Tellaroli J C, Charleux H, Semin A M, Parrot B, Fasano J J, Cain P
Ann Gastroenterol Hepatol (Paris). 1984 Jul-Sep;20(4):199-201.
We report the case of a 43 year old man with multiple endocrine neoplasia (Zollinger-Ellison syndrome-hyperparathyroidism) diagnosed during investigations for a severe ulcer with diarrhoea. The history suggested Zollinger-Ellison syndrome, especially as basal acid production and blood gastrin levels were high. Hypercalcaemia and low blood phosphate levels suggested hyperparathyroidism, which was confirmed by ultra-sound of the neck, showing two parathyroid adenomas. The aim of treatment was two-fold: suppress the hyperparathyroidism and treat the Zollinger-Ellison syndrome. The approach is surgical in most cases, but the tumour is often impossible to remove and total gastrectomy has become rare with the progress in anti-secretory therapy. When the tumour behind a case of Zollinger-Ellison syndrome cannot be found, complementary chemotherapy is indicated. Other endocrine lesions must always be sought and the family investigated to exclude Wermer syndrome.

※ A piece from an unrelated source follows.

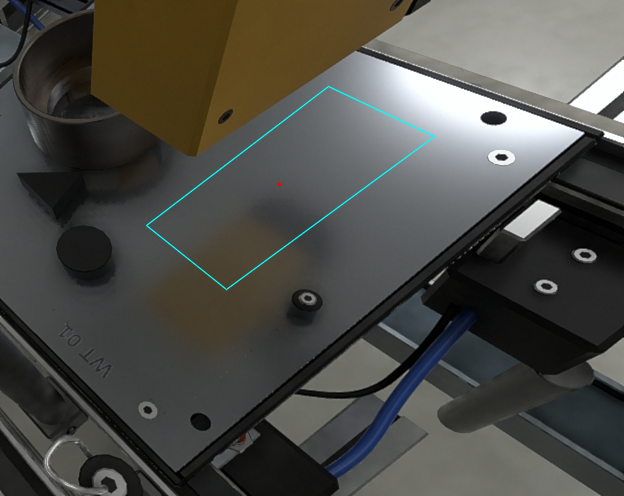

我们报告了一例43岁男性患者,在因严重溃疡伴腹泻进行检查时被诊断为多发性内分泌肿瘤(卓-艾综合征-甲状旁腺功能亢进症)。病史提示卓-艾综合征,尤其是基础胃酸分泌和血胃泌素水平升高。高钙血症和低血磷水平提示甲状旁腺功能亢进症,颈部超声证实了这一点,显示有两个甲状旁腺腺瘤。治疗目的有两个:抑制甲状旁腺功能亢进症并治疗卓-艾综合征。大多数情况下采用手术治疗,但肿瘤往往无法切除,随着抗分泌治疗的进展,全胃切除术已很少见。当找不到卓-艾综合征病例背后的肿瘤时,需进行辅助化疗。必须始终寻找其他内分泌病变,并对其家族进行调查以排除韦默综合征。